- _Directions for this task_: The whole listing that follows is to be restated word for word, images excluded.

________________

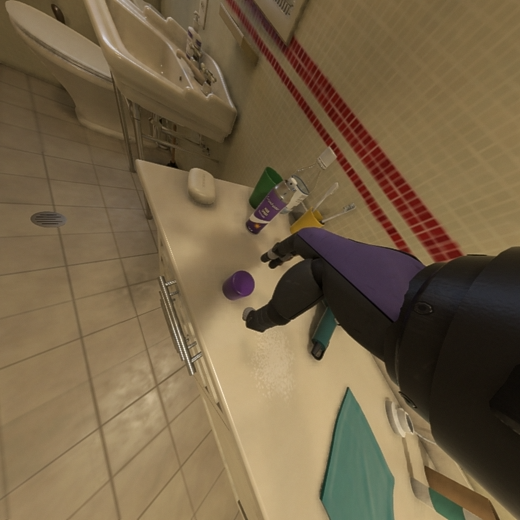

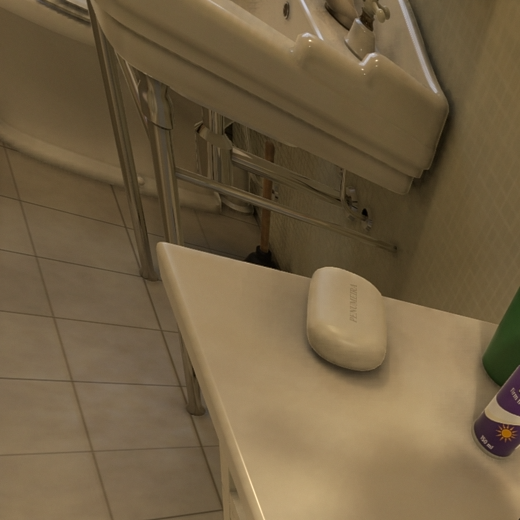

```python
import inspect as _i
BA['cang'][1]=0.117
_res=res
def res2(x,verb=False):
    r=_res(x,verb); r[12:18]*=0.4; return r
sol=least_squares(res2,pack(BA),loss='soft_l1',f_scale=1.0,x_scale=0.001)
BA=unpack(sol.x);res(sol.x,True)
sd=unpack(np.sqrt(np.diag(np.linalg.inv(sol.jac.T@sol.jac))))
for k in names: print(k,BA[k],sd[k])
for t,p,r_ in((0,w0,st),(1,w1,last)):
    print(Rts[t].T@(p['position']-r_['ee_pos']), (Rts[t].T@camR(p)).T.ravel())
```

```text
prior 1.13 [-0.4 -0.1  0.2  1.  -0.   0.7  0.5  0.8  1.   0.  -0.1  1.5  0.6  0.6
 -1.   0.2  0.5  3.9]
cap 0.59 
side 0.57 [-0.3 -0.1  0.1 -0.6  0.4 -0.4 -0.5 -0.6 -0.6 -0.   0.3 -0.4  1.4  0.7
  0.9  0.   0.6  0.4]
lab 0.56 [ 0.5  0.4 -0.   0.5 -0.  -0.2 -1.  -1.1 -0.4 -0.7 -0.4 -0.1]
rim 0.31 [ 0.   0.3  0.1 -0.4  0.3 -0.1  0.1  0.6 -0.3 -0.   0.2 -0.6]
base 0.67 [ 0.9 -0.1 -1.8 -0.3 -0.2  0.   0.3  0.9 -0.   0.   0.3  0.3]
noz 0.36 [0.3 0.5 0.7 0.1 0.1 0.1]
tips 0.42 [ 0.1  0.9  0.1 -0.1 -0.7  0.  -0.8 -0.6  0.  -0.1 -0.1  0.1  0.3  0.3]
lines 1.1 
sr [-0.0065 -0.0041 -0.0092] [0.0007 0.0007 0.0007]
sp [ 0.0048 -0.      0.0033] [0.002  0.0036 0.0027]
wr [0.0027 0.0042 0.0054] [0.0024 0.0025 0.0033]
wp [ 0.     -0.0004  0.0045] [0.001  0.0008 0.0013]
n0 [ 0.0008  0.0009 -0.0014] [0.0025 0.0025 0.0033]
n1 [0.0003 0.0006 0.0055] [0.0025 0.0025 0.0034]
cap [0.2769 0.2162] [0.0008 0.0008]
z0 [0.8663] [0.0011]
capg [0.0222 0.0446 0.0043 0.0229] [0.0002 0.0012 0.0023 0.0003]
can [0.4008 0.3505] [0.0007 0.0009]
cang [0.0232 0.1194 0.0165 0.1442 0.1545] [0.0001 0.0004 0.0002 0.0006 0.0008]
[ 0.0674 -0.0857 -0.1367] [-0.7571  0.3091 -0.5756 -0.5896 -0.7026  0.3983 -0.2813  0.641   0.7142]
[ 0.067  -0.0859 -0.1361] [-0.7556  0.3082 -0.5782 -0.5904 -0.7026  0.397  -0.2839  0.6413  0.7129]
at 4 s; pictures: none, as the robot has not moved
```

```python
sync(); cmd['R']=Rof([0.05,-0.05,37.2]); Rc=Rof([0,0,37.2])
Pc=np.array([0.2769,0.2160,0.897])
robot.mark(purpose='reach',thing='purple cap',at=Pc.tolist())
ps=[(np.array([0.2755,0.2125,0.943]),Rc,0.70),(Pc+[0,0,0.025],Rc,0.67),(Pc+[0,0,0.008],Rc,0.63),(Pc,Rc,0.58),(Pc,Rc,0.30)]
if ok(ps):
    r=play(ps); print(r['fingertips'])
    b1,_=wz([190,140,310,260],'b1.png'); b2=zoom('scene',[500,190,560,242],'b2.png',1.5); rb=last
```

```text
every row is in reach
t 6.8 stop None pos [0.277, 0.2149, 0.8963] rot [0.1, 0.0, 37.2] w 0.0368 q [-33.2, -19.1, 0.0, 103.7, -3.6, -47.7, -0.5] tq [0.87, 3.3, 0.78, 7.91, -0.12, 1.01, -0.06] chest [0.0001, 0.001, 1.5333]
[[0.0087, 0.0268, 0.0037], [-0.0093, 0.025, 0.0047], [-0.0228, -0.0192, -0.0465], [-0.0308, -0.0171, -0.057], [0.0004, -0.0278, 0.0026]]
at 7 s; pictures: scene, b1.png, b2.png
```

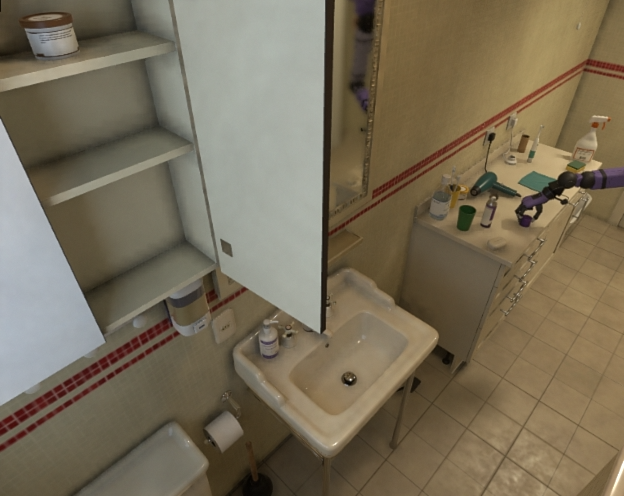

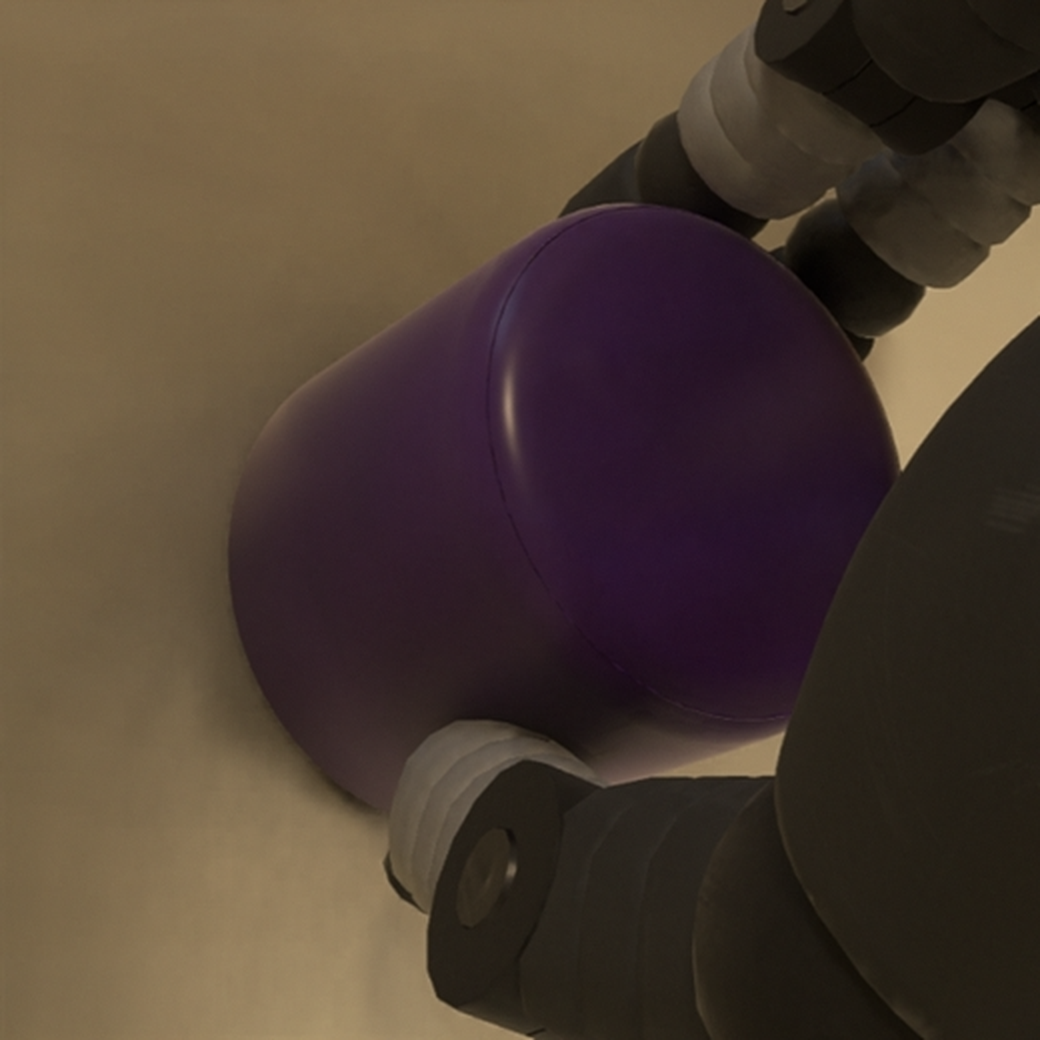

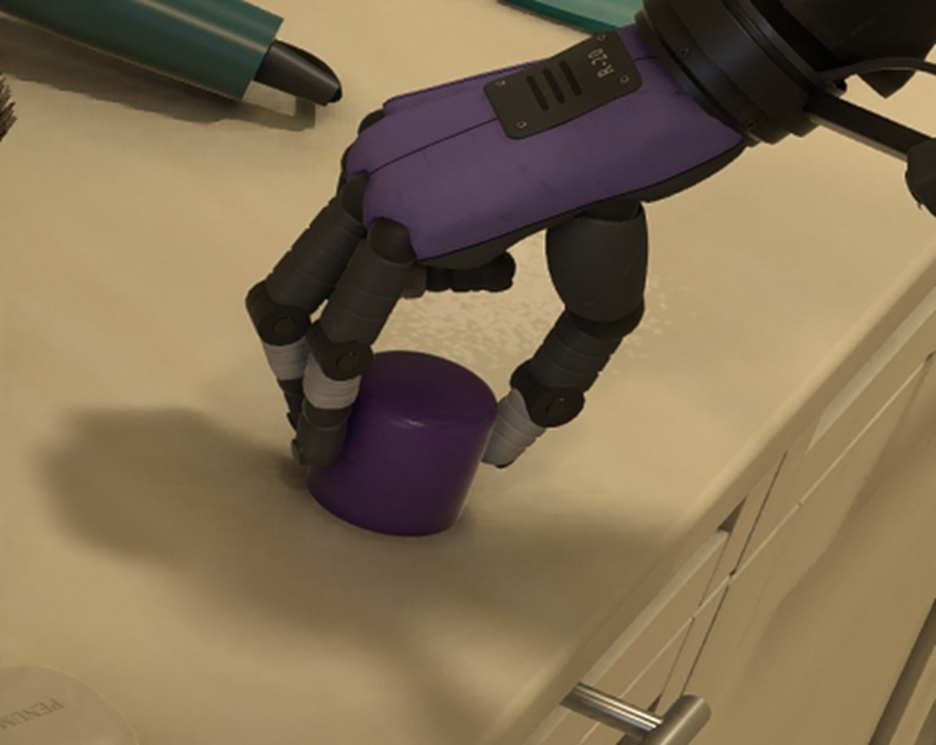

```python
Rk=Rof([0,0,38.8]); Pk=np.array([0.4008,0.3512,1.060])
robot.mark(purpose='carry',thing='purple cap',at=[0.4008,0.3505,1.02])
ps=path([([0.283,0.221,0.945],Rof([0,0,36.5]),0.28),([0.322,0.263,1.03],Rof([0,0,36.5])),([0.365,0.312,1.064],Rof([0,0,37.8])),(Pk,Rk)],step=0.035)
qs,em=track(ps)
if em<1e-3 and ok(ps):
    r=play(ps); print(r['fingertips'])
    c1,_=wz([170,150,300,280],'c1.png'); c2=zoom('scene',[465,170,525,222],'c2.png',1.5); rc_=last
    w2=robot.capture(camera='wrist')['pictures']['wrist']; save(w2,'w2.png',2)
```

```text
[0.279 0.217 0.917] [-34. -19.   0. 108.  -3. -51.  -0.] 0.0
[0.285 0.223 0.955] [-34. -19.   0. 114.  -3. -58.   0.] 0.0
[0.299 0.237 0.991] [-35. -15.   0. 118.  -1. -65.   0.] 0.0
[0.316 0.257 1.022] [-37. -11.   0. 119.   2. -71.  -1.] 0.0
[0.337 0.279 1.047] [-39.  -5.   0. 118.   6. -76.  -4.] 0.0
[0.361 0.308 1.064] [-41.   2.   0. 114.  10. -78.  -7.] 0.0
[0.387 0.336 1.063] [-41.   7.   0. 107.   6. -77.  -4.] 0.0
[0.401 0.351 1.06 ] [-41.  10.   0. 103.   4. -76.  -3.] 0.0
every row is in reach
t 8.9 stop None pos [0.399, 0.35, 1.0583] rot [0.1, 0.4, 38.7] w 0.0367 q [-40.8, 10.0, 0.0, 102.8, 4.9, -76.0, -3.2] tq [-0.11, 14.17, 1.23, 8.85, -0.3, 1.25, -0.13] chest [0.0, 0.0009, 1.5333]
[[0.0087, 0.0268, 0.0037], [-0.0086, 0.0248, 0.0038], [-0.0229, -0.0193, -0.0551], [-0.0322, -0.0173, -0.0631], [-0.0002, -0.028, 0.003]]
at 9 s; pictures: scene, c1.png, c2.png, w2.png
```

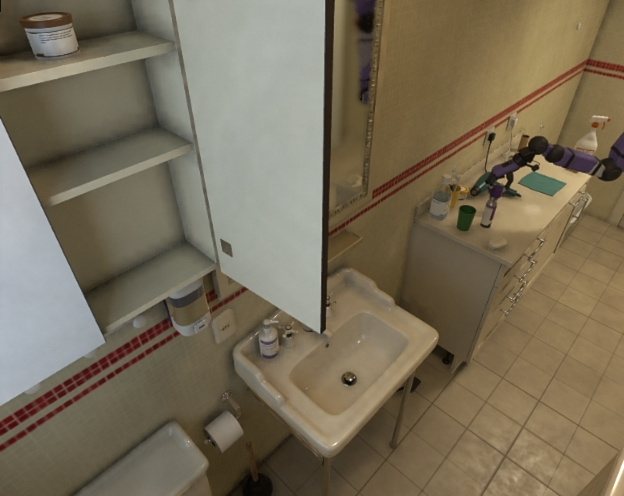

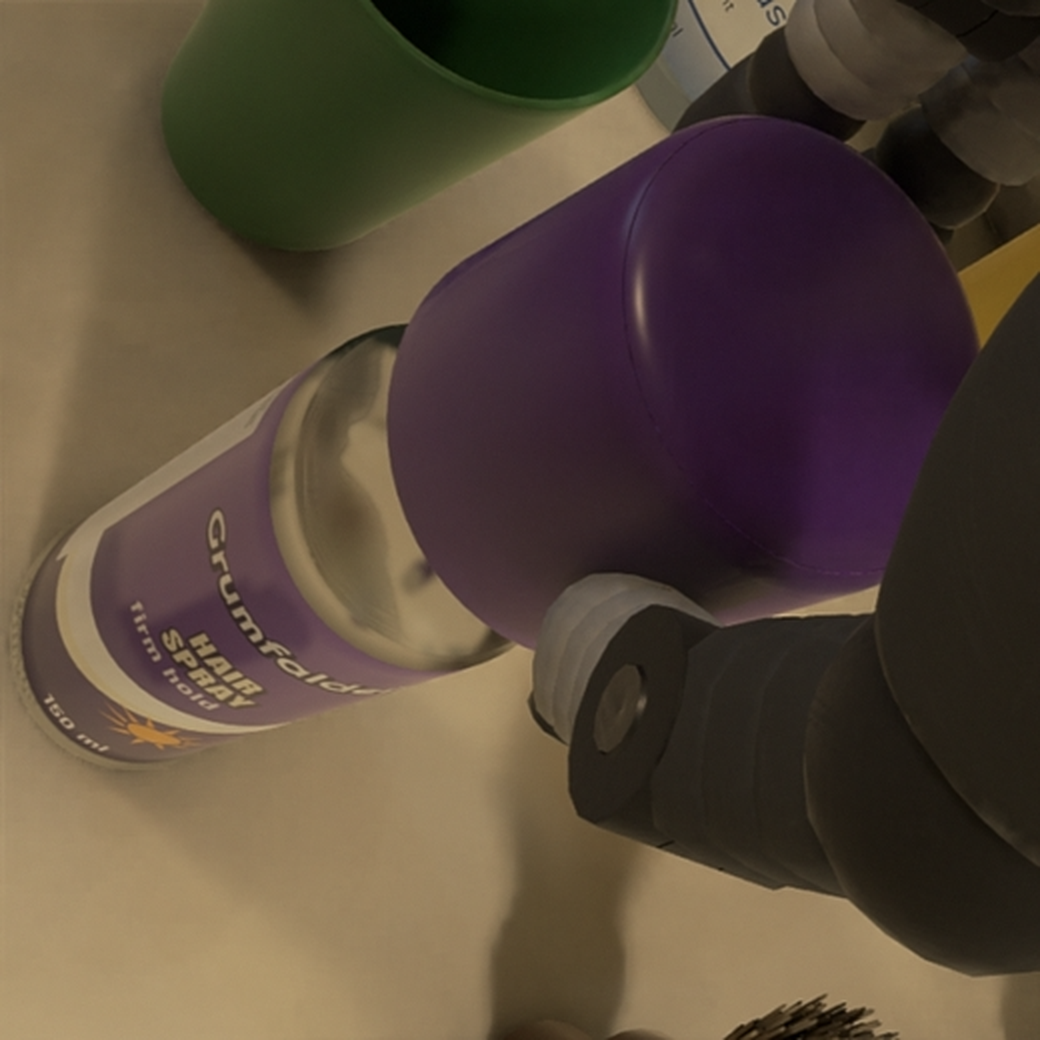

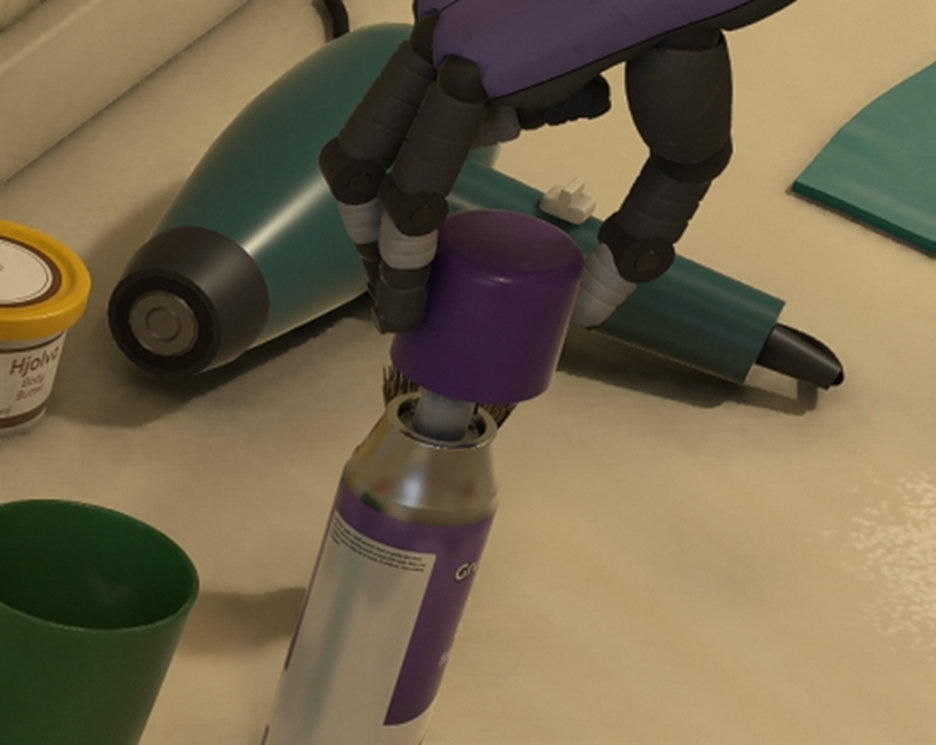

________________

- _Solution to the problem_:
```python
import inspect as _i
BA['cang'][1]=0.117
_res=res
def res2(x,verb=False):
    r=_res(x,verb); r[12:18]*=0.4; return r
sol=least_squares(res2,pack(BA),loss='soft_l1',f_scale=1.0,x_scale=0.001)
BA=unpack(sol.x);res(sol.x,True)
sd=unpack(np.sqrt(np.diag(np.linalg.inv(sol.jac.T@sol.jac))))
for k in names: print(k,BA[k],sd[k])
for t,p,r_ in((0,w0,st),(1,w1,last)):
    print(Rts[t].T@(p['position']-r_['ee_pos']), (Rts[t].T@camR(p)).T.ravel())
```

```text
prior 1.13 [-0.4 -0.1  0.2  1.  -0.   0.7  0.5  0.8  1.   0.  -0.1  1.5  0.6  0.6
 -1.   0.2  0.5  3.9]
cap 0.59 
side 0.57 [-0.3 -0.1  0.1 -0.6  0.4 -0.4 -0.5 -0.6 -0.6 -0.   0.3 -0.4  1.4  0.7
  0.9  0.   0.6  0.4]
lab 0.56 [ 0.5  0.4 -0.   0.5 -0.  -0.2 -1.  -1.1 -0.4 -0.7 -0.4 -0.1]
rim 0.31 [ 0.   0.3  0.1 -0.4  0.3 -0.1  0.1  0.6 -0.3 -0.   0.2 -0.6]
base 0.67 [ 0.9 -0.1 -1.8 -0.3 -0.2  0.   0.3  0.9 -0.   0.   0.3  0.3]
noz 0.36 [0.3 0.5 0.7 0.1 0.1 0.1]
tips 0.42 [ 0.1  0.9  0.1 -0.1 -0.7  0.  -0.8 -0.6  0.  -0.1 -0.1  0.1  0.3  0.3]
lines 1.1 
sr [-0.0065 -0.0041 -0.0092] [0.0007 0.0007 0.0007]
sp [ 0.0048 -0.      0.0033] [0.002  0.0036 0.0027]
wr [0.0027 0.0042 0.0054] [0.0024 0.0025 0.0033]
wp [ 0.     -0.0004  0.0045] [0.001  0.0008 0.0013]
n0 [ 0.0008  0.0009 -0.0014] [0.0025 0.0025 0.0033]
n1 [0.0003 0.0006 0.0055] [0.0025 0.0025 0.0034]
cap [0.2769 0.2162] [0.0008 0.0008]
z0 [0.8663] [0.0011]
capg [0.0222 0.0446 0.0043 0.0229] [0.0002 0.0012 0.0023 0.0003]
can [0.4008 0.3505] [0.0007 0.0009]
cang [0.0232 0.1194 0.0165 0.1442 0.1545] [0.0001 0.0004 0.0002 0.0006 0.0008]
[ 0.0674 -0.0857 -0.1367] [-0.7571  0.3091 -0.5756 -0.5896 -0.7026  0.3983 -0.2813  0.641   0.7142]
[ 0.067  -0.0859 -0.1361] [-0.7556  0.3082 -0.5782 -0.5904 -0.7026  0.397  -0.2839  0.6413  0.7129]
at 4 s; pictures: none, as the robot has not moved
```

```python
sync(); cmd['R']=Rof([0.05,-0.05,37.2]); Rc=Rof([0,0,37.2])
Pc=np.array([0.2769,0.2160,0.897])
robot.mark(purpose='reach',thing='purple cap',at=Pc.tolist())
ps=[(np.array([0.2755,0.2125,0.943]),Rc,0.70),(Pc+[0,0,0.025],Rc,0.67),(Pc+[0,0,0.008],Rc,0.63),(Pc,Rc,0.58),(Pc,Rc,0.30)]
if ok(ps):
    r=play(ps); print(r['fingertips'])
    b1,_=wz([190,140,310,260],'b1.png'); b2=zoom('scene',[500,190,560,242],'b2.png',1.5); rb=last
```

```text
every row is in reach
t 6.8 stop None pos [0.277, 0.2149, 0.8963] rot [0.1, 0.0, 37.2] w 0.0368 q [-33.2, -19.1, 0.0, 103.7, -3.6, -47.7, -0.5] tq [0.87, 3.3, 0.78, 7.91, -0.12, 1.01, -0.06] chest [0.0001, 0.001, 1.5333]
[[0.0087, 0.0268, 0.0037], [-0.0093, 0.025, 0.0047], [-0.0228, -0.0192, -0.0465], [-0.0308, -0.0171, -0.057], [0.0004, -0.0278, 0.0026]]
at 7 s; pictures: scene, b1.png, b2.png
```




```python
Rk=Rof([0,0,38.8]); Pk=np.array([0.4008,0.3512,1.060])
robot.mark(purpose='carry',thing='purple cap',at=[0.4008,0.3505,1.02])
ps=path([([0.283,0.221,0.945],Rof([0,0,36.5]),0.28),([0.322,0.263,1.03],Rof([0,0,36.5])),([0.365,0.312,1.064],Rof([0,0,37.8])),(Pk,Rk)],step=0.035)
qs,em=track(ps)
if em<1e-3 and ok(ps):
    r=play(ps); print(r['fingertips'])
    c1,_=wz([170,150,300,280],'c1.png'); c2=zoom('scene',[465,170,525,222],'c2.png',1.5); rc_=last
    w2=robot.capture(camera='wrist')['pictures']['wrist']; save(w2,'w2.png',2)
```

```text
[0.279 0.217 0.917] [-34. -19.   0. 108.  -3. -51.  -0.] 0.0
[0.285 0.223 0.955] [-34. -19.   0. 114.  -3. -58.   0.] 0.0
[0.299 0.237 0.991] [-35. -15.   0. 118.  -1. -65.   0.] 0.0
[0.316 0.257 1.022] [-37. -11.   0. 119.   2. -71.  -1.] 0.0
[0.337 0.279 1.047] [-39.  -5.   0. 118.   6. -76.  -4.] 0.0
[0.361 0.308 1.064] [-41.   2.   0. 114.  10. -78.  -7.] 0.0
[0.387 0.336 1.063] [-41.   7.   0. 107.   6. -77.  -4.] 0.0
[0.401 0.351 1.06 ] [-41.  10.   0. 103.   4. -76.  -3.] 0.0
every row is in reach
t 8.9 stop None pos [0.399, 0.35, 1.0583] rot [0.1, 0.4, 38.7] w 0.0367 q [-40.8, 10.0, 0.0, 102.8, 4.9, -76.0, -3.2] tq [-0.11, 14.17, 1.23, 8.85, -0.3, 1.25, -0.13] chest [0.0, 0.0009, 1.5333]
[[0.0087, 0.0268, 0.0037], [-0.0086, 0.0248, 0.0038], [-0.0229, -0.0193, -0.0551], [-0.0322, -0.0173, -0.0631], [-0.0002, -0.028, 0.003]]
at 9 s; pictures: scene, c1.png, c2.png, w2.png
```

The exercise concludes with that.